This article originally appeared on The Daily Pitchfork.
A version of this article, written by James McWilliams, appeared in The New York Times about a year ago. Given the recent media emphasis on California's drought, it seemed an opportune time for The Daily Pitchfork to run a reminder that animal agriculture is the state's largest consumer of ag-based water. It also serves as a precursor to an upcoming piece that we'll be running on the failure of foodie writers to address the role of meat and dairy in the state's severe drought. - JM California is experiencing its worst drought on record. Just three and a half years ago, Folsom Lake, a major reservoir outside Sacramento, was at 83 percent capacity. Today it's down past 30 percent. Gov. Jerry Brown has declared a state of emergency. President Obama has pledged $183 million in emergency funding. The situation is, by any assessment, dire.
With California producing nearly half of the fruit and vegetables grown in the United States, attention has naturally focused on the water required to grow popular foods such as walnuts, broccoli, lettuce, tomatoes, strawberries, almonds and grapes. These crops are the ones that a recent report in the magazine Mother Jones highlighted as being water intensive. Who knew, for example, that it took 5.4 gallons to produce a head of broccoli, or 3.3 gallons to grow a single tomato? This information about the water footprint of food products - that is, the amount of water required to produce them - is important to understand, especially for a state that dedicates about 80 percent of its water to agriculture.

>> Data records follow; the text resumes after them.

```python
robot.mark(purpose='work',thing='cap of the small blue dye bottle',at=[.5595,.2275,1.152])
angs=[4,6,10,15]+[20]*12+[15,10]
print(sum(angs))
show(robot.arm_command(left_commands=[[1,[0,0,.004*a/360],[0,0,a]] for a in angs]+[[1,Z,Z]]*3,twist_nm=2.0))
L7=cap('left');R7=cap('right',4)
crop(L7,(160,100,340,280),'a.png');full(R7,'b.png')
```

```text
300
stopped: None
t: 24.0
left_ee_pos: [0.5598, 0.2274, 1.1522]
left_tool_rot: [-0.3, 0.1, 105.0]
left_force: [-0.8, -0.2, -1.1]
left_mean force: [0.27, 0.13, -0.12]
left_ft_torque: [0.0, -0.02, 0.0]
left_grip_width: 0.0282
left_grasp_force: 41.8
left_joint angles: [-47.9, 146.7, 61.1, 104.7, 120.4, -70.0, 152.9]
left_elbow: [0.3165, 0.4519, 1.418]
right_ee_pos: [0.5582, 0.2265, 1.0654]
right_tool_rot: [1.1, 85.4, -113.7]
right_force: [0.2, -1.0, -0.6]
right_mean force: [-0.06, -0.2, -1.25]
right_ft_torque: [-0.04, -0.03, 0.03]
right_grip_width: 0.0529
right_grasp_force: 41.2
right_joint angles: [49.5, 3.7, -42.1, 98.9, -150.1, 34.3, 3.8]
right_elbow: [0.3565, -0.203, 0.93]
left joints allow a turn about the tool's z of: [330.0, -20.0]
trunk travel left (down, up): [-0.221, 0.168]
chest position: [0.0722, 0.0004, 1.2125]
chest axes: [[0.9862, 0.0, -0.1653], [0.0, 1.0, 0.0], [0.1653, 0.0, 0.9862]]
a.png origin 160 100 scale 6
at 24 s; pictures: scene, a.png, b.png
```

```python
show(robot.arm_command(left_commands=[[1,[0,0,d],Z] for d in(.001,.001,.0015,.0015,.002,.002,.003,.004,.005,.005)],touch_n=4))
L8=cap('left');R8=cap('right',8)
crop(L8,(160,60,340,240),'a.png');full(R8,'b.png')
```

But for those truly interested in lowering their water footprint, those numbers pale next to the water required to sustain livestock. A 2012 study in the journal Ecosystems by Mesfin M. Mekonnen and Arjen Y. Hoekstra, both at the University of Twente in the Netherlands, tells an important story. Beef turns out to have an overall water footprint of roughly four million gallons per ton produced. By contrast, the water footprint for "sugar crops" like sugar beets is about 52,000 gallons per ton; for vegetables it's 85,000 gallons per ton; and for starchy roots it's about 102,200 gallons per ton.
Factor in the kind of water required to produce these foods, and the water situation looks even worse for the future of animal agriculture in drought-stricken regions that use what's known as "blue water," or water stored in lakes, rivers and aquifers, which California and much of the West depend on.
Vegetables use about 11,300 gallons per ton of blue water; starchy roots, about 4,200 gallons per ton; and fruit, about 38,800 gallons per ton. By comparison, pork consumes 121,000 gallons of blue water per ton of meat produced; beef, about 145,000 gallons per ton; and butter, some 122,800 gallons per ton. There's a reason other than the drought that Folsom Lake has dropped as precipitously as it has. Don't look at kale as the culprit–or almonds, as Mother Jones, which dedicated six articles to the topic in 2014, has done. Instead, a single plant is leading California's water consumption.